Не назвал бы я этого партизана-торгаша и шкурником. У него, как и у его подельников — партизанство тут было ни при чем, — не было оснований думать, что они с кого-то «сдирают шкуру», что присваиваемое ими — народное. И особенно — что если бы они согласились вернуть присвоенное, они вернули бы это народу. То есть людям. То, что они видели вокруг себя — особенно в деревнях (а они в основном были из райцентров), — исключало такое отношение к делу. Государство грабило иногда подчистую. «Великое» сталинское открытие — что людям можно платить зарплату ниже их представления о своем жизненном уровне, имело много побочных последствий. Людям предоставляли самим, как умеют, выпутываться из обстоятельств, в которые их ставила власть — к тому же не оставлявшая им никаких законных способов улучшить свою жизнь. Вот все и выпутывались незаконно — каждый по своим возможностям. Одни могли немного (например, собирать колоски), а эти умели лихо. Да вот попались… Радости в этом было мало, но оснований для укоров совести или раскаяния они не видели в этом совсем. Не знаю, можно ли было назвать этих рай- или облторговских деятелей народом, но это было тоже частью экономической войны народа с государством, разрушительной для обеих «воюющих сторон». У партизана это «военное» отношение только выразилось наиболее агрессивно и прямо. Остальные помалкивали. Но брешь между законностью и моралью в повседневности народной, особенно деревенской, жизни постепенно превращалась в пропасть. Мораль оставалась, но распространялась только на частные отношения. По-прежнему порицалась кража у человека, но кража у государства (колхоза, райпотребсоюза и т. д.) не порицалась. В этой войне исчезло само понятие преступления. Осталось только наказание — самоуправство государства, корыстно мстящее за любое противодействие своим грабительским вожделениям. Вот и не было угрызений совести. Особенно если прибавить к этому, что советская торговля всегда была блудной дочерью советской системы распределения и по своей природе исключала скрупулезную честность. Если бы следовали ей, торговля бы просто остановилась — какие уж тут покаяния. Так что этот монолог, свидетелем и слушателем которого я случайно оказался, при всей своей комичности, тоже не был лишен исторического смысла.
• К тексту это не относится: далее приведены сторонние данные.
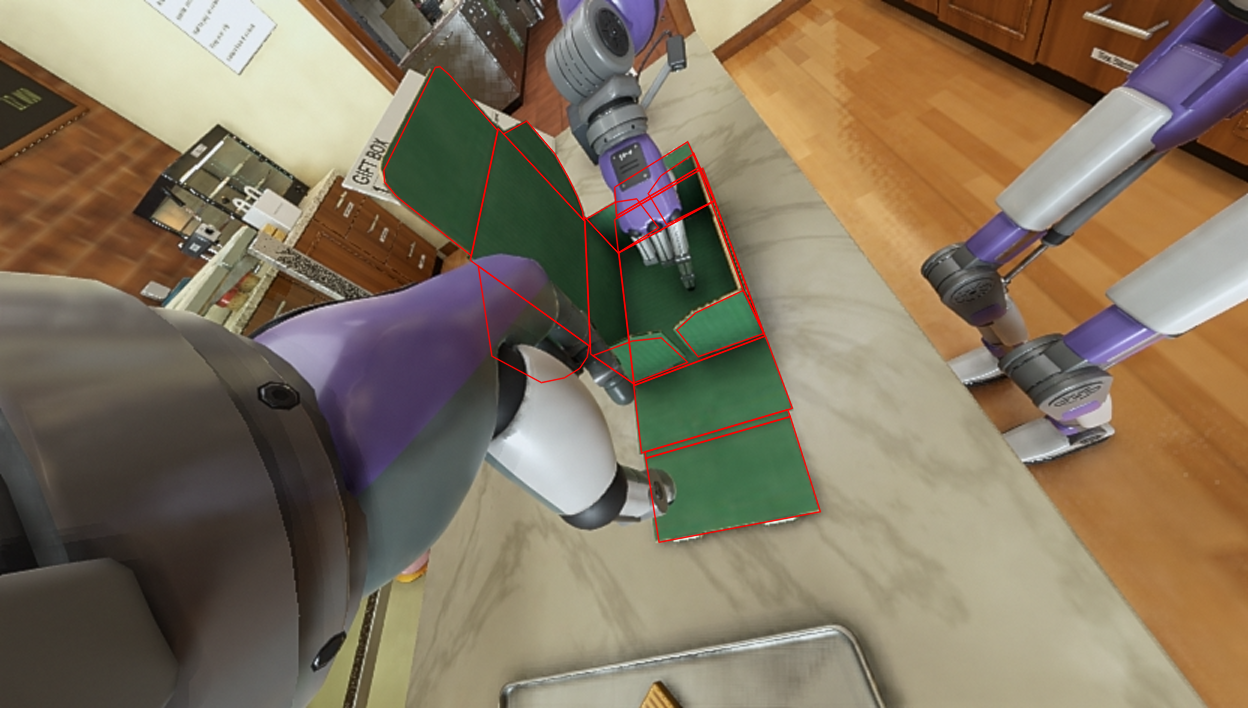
Впрочем, совсем не факт, что этот партизан и его подельники мыслили так, как я здесь излагаю, — что они ясно сознавали или хотя бы ощущали себя противниками режима. До такой степени самосознания мало кто тогда дорастал. Людьми все эти «бытовики» были пожилыми, уверенными в себе, ощущали свою солидность и уместность — им было не до таких материй. Нет, они были не протестантами — скорее, они просто приспосабливались к условиям, созданным этим режимом, как к данности и старались — «по жизни», — чтоб было и себе не в обиду. Посадка при неудаче тоже входила в правила игры. В каком-то смысле так был воспитан, так приучился воспринимать жизнь весь народ. Кое-кто и в партократии — похоже, идеолог Суслов даже видел в таком отношении к жизни спасение от опасных для режима тенденций. Возможно, это режиму впрямь было выгодно. Но это несовместимо с нормальным функционированием общества. Что сегодня (в конце века) и сказывается в тотальном торжестве беспредела.